Awakened at 5:45 a.m. by cats fighting underneath my car. Not just the usual screeching & urgently creepy yowling — they were bumping up & down against the chassis & the oil pan, really locked into it. They broke loose & I heard their high-pitched wailing move off into the distance. That's what I get for parking in the parking lot of an apartment complex, but I have to keep moving around so as to stay invisible, so I often go to apartment complexes and park in the 'visitor' spaces. Have to keep my head down below the window-line so patrolling security cops don't see me, but they often make just cursory rounds at most places, go through the motions so they can write in their logs that they checked the grounds. I've seen those guys drive through parking lots at what must be 35 mph, so they can get back to their parking spaces & read their books or sit & collect pay while staring into the dark. Since I couldn't get back to sleep, I moved the car to a public lot & as it got toward daylight I consulted I Ching, throwing the coins six times just outside the door of the car onto the pavement. Dug my James Legge translation out of the trunk of the car & read the interpretation of the hexagram, as I've done every morning for the last 10 years. I left my Wilhelm translation in storage in Lexington Kentucky, so I have to use only Legge until I can get some other translations & interpretations at a local library, where I have a card now. After that, I pasted some printouts of e-mails into 2 or 3 of the collage-books I have going & put them in the rear window so they'd dry when the sun came out. Then hopped on a MAX train without a ticket & went downtown to get one of the lunch bags from St. Michael's & then go to the sit-down lunch at Blanchet House.

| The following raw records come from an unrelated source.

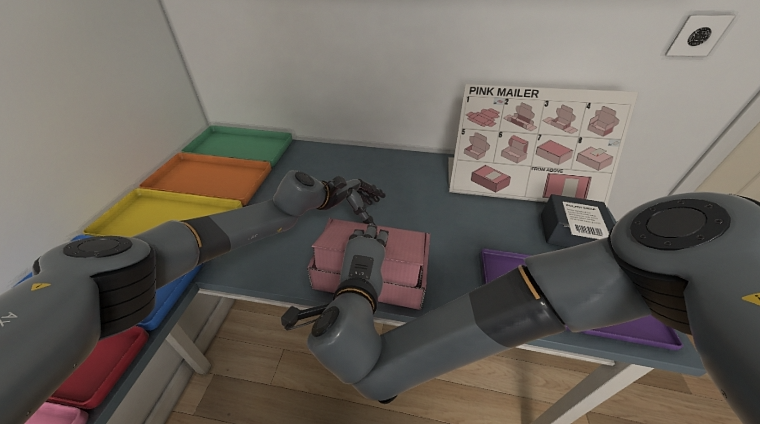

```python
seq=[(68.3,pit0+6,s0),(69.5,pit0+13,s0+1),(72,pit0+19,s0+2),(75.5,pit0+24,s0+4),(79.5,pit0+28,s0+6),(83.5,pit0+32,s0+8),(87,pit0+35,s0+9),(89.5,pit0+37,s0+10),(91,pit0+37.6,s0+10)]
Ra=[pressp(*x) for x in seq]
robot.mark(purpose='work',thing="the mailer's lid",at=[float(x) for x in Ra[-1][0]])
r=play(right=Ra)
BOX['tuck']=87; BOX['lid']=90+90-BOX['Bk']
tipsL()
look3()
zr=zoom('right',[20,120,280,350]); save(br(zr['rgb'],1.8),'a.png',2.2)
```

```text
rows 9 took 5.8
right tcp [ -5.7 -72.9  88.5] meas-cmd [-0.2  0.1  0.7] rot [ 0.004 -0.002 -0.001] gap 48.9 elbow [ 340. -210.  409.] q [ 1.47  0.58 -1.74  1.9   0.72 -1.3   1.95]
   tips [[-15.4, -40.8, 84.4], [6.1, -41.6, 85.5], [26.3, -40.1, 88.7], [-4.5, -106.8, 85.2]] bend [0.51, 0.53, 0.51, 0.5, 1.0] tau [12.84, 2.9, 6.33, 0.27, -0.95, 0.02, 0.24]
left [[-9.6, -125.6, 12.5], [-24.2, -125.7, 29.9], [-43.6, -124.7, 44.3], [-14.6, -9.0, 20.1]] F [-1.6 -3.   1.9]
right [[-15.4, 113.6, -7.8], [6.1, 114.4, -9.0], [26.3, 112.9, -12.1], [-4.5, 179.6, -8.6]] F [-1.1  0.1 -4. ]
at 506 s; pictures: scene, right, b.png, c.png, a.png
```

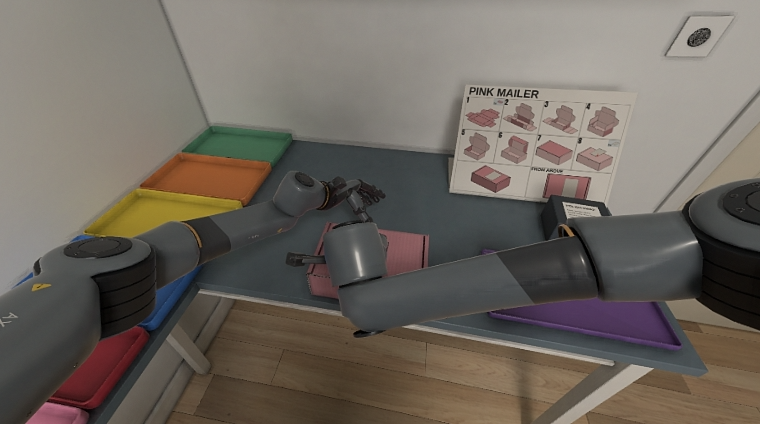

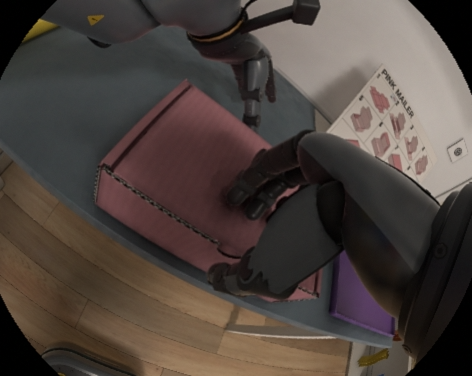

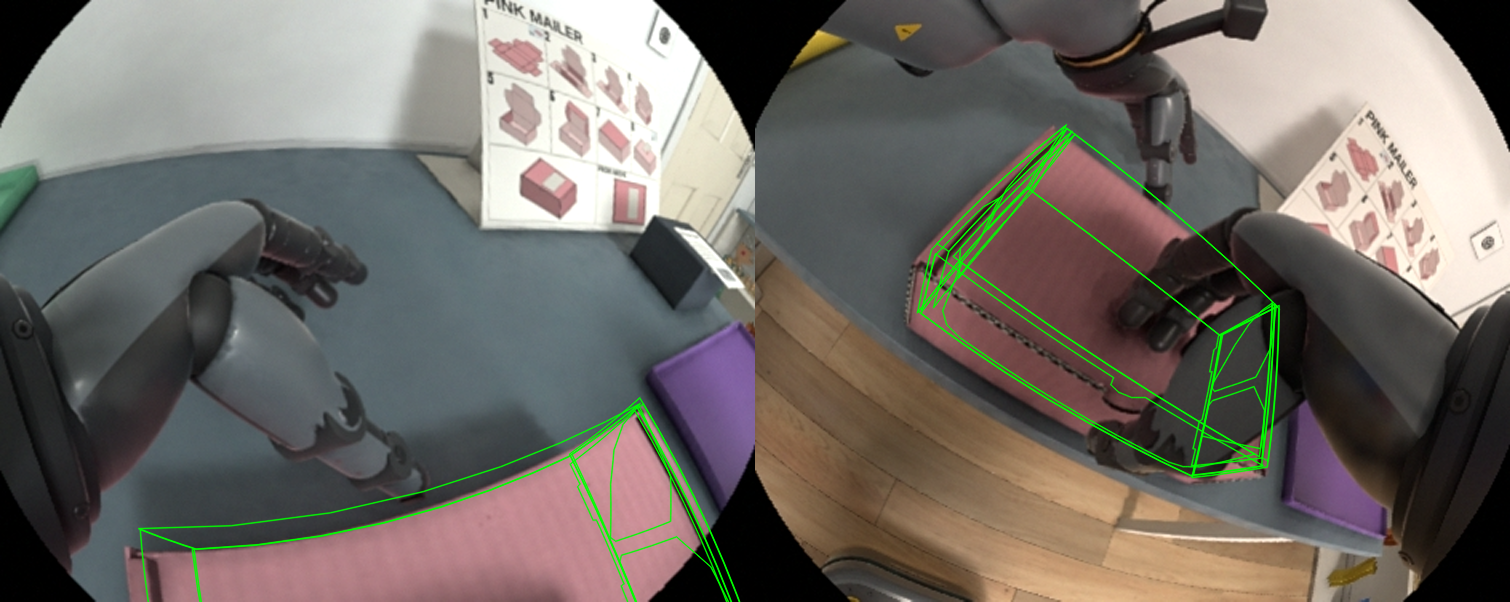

Drawing pencil sketches in the dark in my car, with a Maglite, using pencils lifted from the public library & little scraps of paper they put out for patrons to write down call numbers on. Then pasted some of the drawings into free staple-bound books the library has on shelves, pasting over the Russian, Spanish, Vietnamese texts about this, that & the other.
Reading at the library till I feel like I’ve got eyestrain. Going over various interpretations of I Ching that I can find. I wouldn’t call them ‘translations.’ What’s to translate? There aren’t any originals. But it speaks volumes that the basic ideas come through anyway, down through the aeons. Some people who publish these I Chings have little pieces of the idea, & this includes the great Confucius, who knew he only had pieces of the idea & said as much. And sometimes even the most insignificant interpretations contain a few new insights that touch the Big Idea. Wilhelm is considered so authoritative, but he too has only glimpses & sometimes gets things wrong. He's too Jungian. But he does seem to get his share of the idea illuminated. Legge too, Legge confesses to being perplexed in places, but he laid the groundwork for western understanding & acceptance of The Book Of Changes. We all have the whole idea & whole insight in us, but we can’t wrap our minds around it, or can’t keep our minds wrapped around it, anyway, even though we grasp it in its entirety in flashes & instants, which come after a lot of work otherwise & groping around in the dark trying.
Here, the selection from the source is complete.